A good personal life coach works with what the client presents. I asked Murray to imagine that anything he wanted to create was possible, and that money, skills, education, outside approval, and success could all be assumed. I asked him to imagine what matters most to him under such optimum circumstances.
"I'd make up games," he said, with a sheepish look on his face. "Board games."
"Great," I said. "Is that something you'd truly like to do?"
"Yes," he said, "but."
"But, what?" I asked.
He seemed nervous, tentative, like a frightened child. "Is it okay to want something like that?" he asked. "I mean, it's kind of a kids' thing, isn't it? What would people think?"
"What people? Okay with who?" I asked.
"The heart wants what the heart wants," I told Murray and the group.
It's important to acknowledge what your heart wants. Just because you want something doesn't mean that you have to act on it; you always have a choice. It is, however, important to know what you do want."
Murray nodded.
"Besides," I added, "do you think the inventors of Monopoly or Trivial Pursuit care about what people think?" He grinned.
During the rest of our personal success coaching work, Murray practiced the skills of creating by inventing a prototype board game, which we played on the last night of the workshop. It was a great success and I was a proud life coach.

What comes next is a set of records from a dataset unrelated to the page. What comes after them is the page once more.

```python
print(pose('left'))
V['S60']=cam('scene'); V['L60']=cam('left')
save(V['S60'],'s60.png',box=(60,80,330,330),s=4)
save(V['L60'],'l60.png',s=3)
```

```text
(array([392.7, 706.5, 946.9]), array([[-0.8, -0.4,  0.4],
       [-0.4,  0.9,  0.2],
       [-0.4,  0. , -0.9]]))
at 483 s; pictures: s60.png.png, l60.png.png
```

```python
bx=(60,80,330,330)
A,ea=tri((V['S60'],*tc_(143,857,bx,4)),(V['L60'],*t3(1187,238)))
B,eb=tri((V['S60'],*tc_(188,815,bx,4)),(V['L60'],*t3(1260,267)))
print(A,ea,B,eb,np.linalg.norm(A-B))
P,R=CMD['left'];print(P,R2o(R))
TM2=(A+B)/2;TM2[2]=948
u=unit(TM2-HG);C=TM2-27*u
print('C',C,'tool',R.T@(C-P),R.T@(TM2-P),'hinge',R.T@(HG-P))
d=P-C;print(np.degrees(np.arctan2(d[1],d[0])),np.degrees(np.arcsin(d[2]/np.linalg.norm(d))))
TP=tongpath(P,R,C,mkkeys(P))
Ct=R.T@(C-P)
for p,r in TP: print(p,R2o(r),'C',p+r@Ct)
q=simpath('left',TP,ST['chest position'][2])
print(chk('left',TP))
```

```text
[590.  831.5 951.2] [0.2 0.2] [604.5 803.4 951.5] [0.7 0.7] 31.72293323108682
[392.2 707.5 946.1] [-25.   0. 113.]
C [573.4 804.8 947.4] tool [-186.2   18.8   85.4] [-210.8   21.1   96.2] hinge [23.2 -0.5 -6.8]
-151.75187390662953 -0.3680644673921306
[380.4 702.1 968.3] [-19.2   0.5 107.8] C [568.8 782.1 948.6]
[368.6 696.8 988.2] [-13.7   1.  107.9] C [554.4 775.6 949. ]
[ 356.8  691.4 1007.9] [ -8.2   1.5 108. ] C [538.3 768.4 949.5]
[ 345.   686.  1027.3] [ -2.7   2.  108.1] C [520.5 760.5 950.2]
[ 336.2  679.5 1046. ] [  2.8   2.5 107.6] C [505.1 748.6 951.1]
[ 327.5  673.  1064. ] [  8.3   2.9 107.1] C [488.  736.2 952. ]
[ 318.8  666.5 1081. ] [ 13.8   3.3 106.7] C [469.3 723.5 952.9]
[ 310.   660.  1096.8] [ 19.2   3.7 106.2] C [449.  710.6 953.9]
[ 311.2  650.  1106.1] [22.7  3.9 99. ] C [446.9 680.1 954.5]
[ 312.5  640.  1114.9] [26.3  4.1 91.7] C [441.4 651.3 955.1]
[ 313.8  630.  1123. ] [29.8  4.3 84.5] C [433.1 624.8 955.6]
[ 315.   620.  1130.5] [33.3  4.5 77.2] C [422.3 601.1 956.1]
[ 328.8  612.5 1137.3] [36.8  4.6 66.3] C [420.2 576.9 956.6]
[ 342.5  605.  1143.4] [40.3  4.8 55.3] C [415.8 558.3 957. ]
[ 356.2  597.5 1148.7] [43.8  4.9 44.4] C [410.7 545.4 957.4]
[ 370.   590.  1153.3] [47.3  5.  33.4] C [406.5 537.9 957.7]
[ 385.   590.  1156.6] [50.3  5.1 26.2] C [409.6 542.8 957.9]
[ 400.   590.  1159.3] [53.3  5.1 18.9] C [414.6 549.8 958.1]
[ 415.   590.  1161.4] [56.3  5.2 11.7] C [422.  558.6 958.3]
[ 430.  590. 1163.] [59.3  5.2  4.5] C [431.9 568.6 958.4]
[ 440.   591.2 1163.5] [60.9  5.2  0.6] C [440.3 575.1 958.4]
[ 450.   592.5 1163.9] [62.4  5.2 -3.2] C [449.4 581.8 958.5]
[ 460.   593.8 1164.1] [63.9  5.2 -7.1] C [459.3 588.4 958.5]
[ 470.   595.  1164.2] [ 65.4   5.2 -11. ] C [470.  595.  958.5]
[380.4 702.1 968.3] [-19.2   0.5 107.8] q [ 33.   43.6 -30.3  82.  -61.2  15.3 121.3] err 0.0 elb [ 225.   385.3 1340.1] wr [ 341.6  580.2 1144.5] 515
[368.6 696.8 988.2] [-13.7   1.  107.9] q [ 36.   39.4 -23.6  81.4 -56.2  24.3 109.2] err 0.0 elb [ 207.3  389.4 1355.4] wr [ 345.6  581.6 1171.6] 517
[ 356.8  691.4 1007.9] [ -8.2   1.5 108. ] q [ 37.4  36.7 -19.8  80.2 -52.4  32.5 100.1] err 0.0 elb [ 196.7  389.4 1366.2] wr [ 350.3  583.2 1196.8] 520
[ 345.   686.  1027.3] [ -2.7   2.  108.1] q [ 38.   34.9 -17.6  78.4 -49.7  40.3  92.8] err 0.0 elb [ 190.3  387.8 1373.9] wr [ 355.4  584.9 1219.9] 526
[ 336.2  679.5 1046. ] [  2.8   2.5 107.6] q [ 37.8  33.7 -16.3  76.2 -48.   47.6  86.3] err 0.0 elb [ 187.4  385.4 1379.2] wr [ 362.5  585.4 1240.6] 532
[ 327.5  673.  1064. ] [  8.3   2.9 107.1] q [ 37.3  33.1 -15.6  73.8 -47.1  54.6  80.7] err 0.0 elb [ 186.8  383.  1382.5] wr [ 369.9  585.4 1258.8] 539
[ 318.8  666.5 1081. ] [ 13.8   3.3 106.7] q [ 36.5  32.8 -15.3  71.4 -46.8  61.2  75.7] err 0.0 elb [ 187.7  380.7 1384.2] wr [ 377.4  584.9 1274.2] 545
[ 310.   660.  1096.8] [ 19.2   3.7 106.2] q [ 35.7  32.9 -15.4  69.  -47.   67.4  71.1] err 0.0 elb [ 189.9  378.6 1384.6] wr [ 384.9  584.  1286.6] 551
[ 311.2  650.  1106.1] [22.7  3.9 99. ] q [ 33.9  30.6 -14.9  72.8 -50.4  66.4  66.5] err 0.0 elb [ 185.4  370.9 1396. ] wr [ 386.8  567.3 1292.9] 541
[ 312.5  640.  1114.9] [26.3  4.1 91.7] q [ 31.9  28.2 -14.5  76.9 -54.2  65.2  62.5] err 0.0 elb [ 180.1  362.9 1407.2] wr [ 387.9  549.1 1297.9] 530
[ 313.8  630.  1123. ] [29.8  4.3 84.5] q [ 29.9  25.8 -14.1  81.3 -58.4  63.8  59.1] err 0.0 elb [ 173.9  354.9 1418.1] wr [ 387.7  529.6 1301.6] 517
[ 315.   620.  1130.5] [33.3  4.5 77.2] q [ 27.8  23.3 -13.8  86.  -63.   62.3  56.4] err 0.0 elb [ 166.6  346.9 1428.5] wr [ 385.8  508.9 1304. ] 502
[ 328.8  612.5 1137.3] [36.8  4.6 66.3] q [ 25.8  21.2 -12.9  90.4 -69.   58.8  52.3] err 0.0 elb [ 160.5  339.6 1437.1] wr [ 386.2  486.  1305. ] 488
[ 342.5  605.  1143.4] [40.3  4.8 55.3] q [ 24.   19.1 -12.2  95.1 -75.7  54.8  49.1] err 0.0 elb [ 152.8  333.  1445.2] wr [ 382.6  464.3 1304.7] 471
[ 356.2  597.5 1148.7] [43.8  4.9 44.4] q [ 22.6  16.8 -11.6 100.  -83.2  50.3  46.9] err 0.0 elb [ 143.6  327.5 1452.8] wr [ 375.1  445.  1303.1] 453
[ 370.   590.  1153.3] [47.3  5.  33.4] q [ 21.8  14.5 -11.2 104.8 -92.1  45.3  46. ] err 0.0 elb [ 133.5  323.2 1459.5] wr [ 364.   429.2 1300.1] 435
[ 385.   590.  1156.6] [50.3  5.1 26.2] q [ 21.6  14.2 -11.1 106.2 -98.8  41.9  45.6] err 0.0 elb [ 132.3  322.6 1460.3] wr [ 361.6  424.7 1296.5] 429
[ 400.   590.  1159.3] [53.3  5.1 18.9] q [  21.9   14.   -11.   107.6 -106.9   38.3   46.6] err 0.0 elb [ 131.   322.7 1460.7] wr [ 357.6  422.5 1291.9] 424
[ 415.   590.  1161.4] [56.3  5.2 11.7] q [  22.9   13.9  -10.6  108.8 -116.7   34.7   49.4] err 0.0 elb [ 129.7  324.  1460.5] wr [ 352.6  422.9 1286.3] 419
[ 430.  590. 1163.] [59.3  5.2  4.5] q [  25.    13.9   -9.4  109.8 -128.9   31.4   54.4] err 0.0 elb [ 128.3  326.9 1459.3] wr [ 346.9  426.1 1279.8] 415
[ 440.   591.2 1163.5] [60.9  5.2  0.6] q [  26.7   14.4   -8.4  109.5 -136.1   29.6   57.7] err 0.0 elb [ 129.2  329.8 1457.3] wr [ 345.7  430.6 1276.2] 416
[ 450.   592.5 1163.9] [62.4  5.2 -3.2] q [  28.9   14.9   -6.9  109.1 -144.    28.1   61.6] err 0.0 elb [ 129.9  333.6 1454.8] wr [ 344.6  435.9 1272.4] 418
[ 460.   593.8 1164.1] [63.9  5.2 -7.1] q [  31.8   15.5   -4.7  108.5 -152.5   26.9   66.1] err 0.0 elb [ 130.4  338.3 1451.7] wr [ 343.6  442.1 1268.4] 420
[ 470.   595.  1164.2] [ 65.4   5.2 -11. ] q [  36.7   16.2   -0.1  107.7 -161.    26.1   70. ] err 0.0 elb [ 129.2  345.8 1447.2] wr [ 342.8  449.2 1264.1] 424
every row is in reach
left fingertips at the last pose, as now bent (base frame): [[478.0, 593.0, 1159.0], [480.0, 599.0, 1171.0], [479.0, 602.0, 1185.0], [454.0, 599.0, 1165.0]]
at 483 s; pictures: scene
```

Through the life coaching process, Murray also got in touch with other deeply held desires. A desire to brew high quality beer from scratch using organic ingredients led him to envision and start a U-Brew business, which he built into a solid success, then sold.
Then he started a local microbrewery, which he envisions as a "zero-emissions" operation; all wastes will be re-cycled or turned into marketable organic products like exotic mushrooms and pond-raised catfish. The Brewery has become a great local and regional success, much appreciated by locals and visitors alike.
Although starting these businesses was stressful, Murray is happier now that he is focused on what matters to him. He is more energized now that his path has heart, and that path is leading him toward a life and career he truly cares about.
"It isn't always easy," he told me recently, "but it is what I want to do. And that's a lot better than trying to live up to other people's expectations or "shoulding" on myself."
Then he added, "Having a personal success coach really did make the whole thing a lot easier."
Naturally,
I agreed.
The important thing to take away from these life and business success stories is that each of these personal success coaching clients bought into the life design process fully.
They practiced the skills of creating regularly and consistently. They learned from failure, and they learned from success. They looked to me, as their personal success coach, for help and support, but mostly they created what matters most to them on their own.
In the end, each not only created success at particular creations, they learned how to create success at almost anything that matters to them. Each became their own best personal success coach. I was and am very proud of them. [Back to Success Stories]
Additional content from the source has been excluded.